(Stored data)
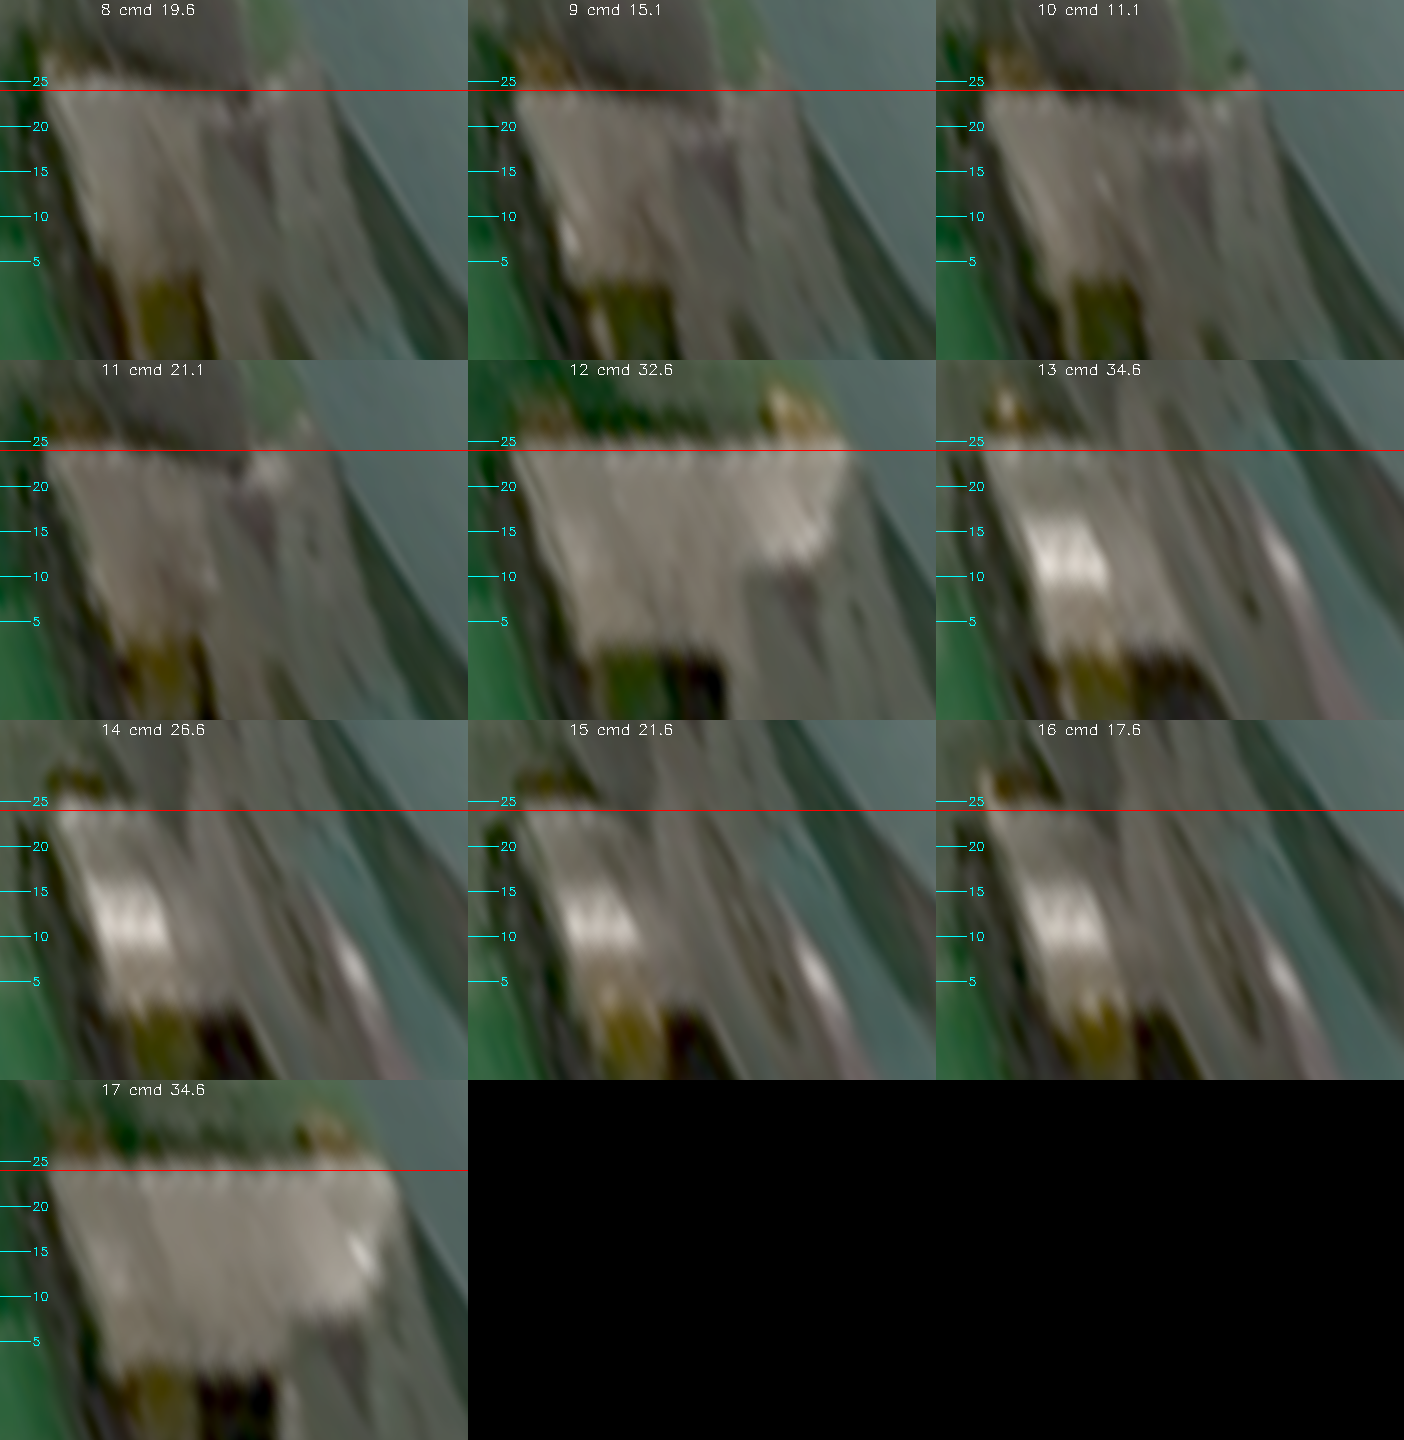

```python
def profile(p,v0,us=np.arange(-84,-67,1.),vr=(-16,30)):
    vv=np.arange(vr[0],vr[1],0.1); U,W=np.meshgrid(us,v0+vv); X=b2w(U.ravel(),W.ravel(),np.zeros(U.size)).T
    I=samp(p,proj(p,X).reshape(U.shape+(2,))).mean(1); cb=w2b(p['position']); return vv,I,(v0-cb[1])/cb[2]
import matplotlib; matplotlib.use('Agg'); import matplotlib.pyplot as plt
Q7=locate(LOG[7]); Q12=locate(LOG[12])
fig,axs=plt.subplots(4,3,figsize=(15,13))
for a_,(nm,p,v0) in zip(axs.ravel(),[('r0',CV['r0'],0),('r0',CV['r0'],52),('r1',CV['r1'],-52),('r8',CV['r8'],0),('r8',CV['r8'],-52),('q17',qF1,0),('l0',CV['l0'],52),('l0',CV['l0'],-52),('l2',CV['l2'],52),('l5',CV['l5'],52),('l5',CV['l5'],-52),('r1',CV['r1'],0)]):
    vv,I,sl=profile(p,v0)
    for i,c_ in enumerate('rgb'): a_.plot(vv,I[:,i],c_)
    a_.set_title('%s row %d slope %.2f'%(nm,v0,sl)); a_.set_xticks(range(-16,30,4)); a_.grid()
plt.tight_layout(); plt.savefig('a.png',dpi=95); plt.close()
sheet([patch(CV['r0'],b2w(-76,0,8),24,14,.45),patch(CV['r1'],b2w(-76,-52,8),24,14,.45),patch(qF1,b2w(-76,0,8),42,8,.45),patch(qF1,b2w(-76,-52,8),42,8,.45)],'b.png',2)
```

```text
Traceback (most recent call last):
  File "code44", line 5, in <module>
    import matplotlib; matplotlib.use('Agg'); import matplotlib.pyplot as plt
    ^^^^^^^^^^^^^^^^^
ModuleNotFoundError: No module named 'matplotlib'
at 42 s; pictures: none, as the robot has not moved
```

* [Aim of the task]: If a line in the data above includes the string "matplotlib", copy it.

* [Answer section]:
import matplotlib; matplotlib.use('Agg'); import matplotlib.pyplot as plt
    import matplotlib; matplotlib.use('Agg'); import matplotlib.pyplot as plt
ModuleNotFoundError: No module named 'matplotlib'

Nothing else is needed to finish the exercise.